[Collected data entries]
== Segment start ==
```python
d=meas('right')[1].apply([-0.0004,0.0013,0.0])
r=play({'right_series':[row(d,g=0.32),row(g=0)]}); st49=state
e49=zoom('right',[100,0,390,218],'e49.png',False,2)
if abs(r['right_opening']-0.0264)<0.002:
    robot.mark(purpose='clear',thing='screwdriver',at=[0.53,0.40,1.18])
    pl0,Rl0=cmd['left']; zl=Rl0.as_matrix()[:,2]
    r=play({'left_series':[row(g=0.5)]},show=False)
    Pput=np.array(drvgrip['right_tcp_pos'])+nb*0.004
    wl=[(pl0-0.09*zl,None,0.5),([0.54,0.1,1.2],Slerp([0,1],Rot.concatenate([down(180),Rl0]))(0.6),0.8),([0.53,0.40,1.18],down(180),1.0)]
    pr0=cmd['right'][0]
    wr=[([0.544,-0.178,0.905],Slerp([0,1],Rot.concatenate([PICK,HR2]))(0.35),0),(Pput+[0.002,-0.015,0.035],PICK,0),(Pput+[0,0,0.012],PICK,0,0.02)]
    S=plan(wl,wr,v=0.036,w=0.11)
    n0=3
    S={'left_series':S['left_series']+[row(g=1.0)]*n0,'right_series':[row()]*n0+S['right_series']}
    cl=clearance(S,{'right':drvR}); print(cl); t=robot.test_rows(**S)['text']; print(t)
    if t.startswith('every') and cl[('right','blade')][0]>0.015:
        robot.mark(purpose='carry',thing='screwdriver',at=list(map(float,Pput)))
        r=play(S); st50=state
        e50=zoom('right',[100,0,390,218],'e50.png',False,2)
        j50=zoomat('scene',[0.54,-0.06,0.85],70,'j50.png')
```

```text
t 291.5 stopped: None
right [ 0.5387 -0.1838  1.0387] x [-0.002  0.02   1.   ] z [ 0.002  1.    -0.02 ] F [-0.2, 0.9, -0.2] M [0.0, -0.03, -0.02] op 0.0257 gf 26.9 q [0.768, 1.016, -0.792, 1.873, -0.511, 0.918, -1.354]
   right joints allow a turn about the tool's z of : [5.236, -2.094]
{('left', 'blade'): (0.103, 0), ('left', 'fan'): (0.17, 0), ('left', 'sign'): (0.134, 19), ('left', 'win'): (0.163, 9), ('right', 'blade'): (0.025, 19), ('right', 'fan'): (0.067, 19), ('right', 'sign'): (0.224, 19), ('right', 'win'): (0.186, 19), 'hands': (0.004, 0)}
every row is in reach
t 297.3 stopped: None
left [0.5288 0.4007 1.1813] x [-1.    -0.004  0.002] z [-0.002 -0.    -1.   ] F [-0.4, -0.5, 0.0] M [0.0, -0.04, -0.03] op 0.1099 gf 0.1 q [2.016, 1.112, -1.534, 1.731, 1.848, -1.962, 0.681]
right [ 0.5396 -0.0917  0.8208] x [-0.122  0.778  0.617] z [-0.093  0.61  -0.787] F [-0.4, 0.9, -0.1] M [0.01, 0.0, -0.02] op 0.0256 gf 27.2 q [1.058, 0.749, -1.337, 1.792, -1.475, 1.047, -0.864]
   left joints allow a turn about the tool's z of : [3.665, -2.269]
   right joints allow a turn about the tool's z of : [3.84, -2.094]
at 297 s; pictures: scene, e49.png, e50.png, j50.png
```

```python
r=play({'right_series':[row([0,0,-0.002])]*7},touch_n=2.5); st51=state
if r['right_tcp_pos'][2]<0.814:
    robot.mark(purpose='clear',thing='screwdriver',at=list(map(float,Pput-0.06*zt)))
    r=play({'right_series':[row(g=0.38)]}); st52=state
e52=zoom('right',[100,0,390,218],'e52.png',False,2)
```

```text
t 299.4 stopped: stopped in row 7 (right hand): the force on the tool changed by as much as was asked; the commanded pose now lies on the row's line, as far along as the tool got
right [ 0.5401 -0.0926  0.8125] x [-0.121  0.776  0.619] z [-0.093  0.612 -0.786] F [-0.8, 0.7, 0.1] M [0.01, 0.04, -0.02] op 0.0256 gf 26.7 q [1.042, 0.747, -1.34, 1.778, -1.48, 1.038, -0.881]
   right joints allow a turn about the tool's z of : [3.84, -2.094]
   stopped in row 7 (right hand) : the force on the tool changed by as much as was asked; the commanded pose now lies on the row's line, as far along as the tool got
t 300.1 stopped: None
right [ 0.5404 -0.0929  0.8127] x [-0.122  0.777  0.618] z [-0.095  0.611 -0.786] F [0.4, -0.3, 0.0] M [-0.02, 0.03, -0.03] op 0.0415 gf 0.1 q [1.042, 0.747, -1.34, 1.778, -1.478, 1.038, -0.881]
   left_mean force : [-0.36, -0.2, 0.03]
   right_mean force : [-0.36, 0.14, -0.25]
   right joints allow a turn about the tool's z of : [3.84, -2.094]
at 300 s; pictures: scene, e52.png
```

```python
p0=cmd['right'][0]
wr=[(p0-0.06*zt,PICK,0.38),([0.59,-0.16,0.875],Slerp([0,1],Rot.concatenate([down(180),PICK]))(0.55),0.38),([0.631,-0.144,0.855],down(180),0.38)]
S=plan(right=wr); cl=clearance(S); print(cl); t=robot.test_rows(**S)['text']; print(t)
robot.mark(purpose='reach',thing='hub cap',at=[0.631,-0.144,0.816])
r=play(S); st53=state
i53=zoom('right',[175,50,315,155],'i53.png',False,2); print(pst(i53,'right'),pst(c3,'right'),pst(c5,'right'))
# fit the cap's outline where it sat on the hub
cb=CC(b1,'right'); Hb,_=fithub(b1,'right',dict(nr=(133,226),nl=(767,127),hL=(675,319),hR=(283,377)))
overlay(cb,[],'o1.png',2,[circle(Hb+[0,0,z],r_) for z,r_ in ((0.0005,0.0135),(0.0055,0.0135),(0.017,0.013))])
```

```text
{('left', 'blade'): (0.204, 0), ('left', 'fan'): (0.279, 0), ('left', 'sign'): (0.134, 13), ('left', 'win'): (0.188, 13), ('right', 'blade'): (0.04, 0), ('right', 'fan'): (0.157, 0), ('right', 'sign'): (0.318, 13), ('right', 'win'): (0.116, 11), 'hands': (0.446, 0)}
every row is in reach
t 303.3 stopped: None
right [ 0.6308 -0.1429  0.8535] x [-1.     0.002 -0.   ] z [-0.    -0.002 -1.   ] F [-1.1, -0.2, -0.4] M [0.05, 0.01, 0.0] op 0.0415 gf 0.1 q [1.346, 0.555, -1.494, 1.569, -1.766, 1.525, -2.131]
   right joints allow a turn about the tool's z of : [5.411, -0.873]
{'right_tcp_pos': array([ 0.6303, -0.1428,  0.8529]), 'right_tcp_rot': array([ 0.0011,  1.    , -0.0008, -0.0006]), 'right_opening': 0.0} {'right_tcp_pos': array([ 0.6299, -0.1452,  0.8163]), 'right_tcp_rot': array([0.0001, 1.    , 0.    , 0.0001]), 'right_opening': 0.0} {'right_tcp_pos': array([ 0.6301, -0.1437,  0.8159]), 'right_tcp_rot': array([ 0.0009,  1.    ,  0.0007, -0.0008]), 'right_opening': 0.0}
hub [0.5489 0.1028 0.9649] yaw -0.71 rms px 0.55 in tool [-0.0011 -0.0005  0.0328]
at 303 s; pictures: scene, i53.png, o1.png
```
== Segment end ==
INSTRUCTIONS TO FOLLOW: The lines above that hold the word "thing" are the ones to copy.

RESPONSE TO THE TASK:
    robot.mark(purpose='clear',thing='screwdriver',at=[0.53,0.40,1.18])
        robot.mark(purpose='carry',thing='screwdriver',at=list(map(float,Pput)))
    robot.mark(purpose='clear',thing='screwdriver',at=list(map(float,Pput-0.06*zt)))
robot.mark(purpose='reach',thing='hub cap',at=[0.631,-0.144,0.816])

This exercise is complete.